MethodsThe NEWS chart is based on a simple aggregate scoring system in which a score is allocated to physiological measurements, when patients present to, or are being monitored in hospital. This will ensure that patients who are deteriorating, or at risk of deteriorating, will have a timely initial assessment. This should supplement clinical judgement in assessing the patient's condition.
Early detection and escalation of deteriorating NEWS leads to improved patient outcomes and referral to the appropriate specialties, for subsequent management.
The initial phase of the QIP comprised of retrospective data collection surrounding the recognition and documentation of NEWS on an 18-bedded Old age Psychiatric ward. This period spanned the 2nd wave of the pandemic, from November- December.
Potential interventions were implemented in the form of raising NEWS awareness by educating nursing staff via teaching sessions, displaying posters all over the ward and nursing station. Team also reviewed all NEWS charts everyday during ward management rounds which served as a daily reminder for the staff measuring the observations.
NEWS of & greater than 3 was defined as the threshold for escalation.

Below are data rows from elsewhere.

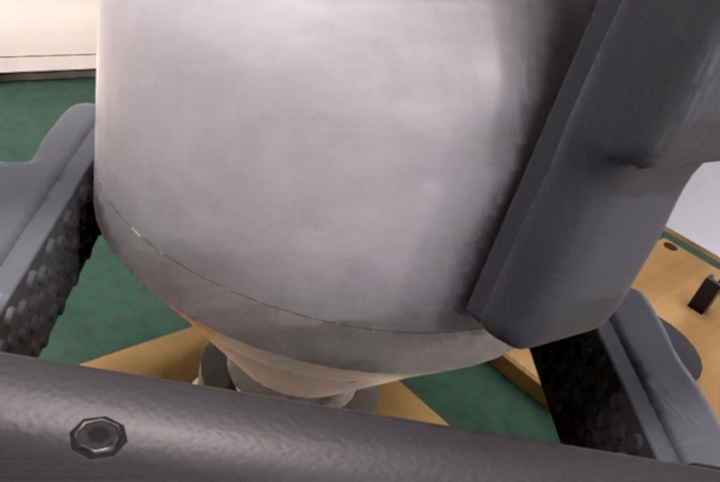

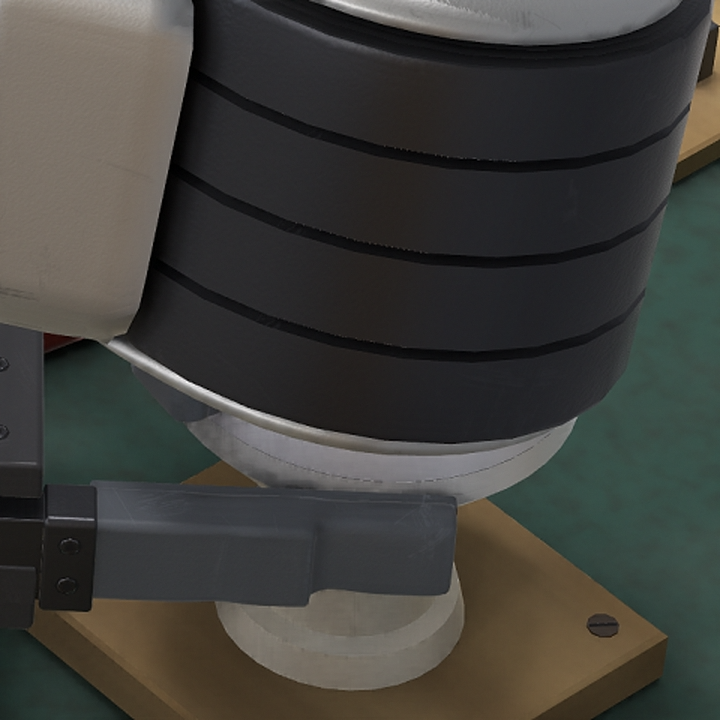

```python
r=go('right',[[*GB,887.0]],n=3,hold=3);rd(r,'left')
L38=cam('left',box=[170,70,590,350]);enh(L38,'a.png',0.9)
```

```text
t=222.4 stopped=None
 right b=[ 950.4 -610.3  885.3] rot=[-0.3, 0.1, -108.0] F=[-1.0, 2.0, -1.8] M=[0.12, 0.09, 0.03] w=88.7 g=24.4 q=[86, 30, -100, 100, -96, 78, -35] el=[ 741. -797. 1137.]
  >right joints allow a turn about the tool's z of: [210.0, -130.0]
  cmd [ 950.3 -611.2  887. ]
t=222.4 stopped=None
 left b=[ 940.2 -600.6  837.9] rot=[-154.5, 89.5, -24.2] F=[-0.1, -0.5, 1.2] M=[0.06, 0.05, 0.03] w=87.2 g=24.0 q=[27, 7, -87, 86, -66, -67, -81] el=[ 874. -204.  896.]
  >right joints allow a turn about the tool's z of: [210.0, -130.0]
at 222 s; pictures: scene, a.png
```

Following change implementation, data were collected to capture the progress made over a month.
ResultsAnalysis of data pre and post- interventions displayed a significant improvement in escalation of unwell patients from 26% to 60%.
ConclusionImproved outcomes and early detection of potentially deteriorating patients, leading to early transfer of patients to an Acute Medical setting and better overall management.
Raised awareness and understanding of physical health management in Mental Health nurses.
The QIP was presented at the Trust QI Forum meeting and was met by and overwhelmingly positive response. In order to enhance NEWS recording an electronic format is now being adapted. There is also a consideration around providing regular NEWS teaching sessions to all inpatient staff across the trust.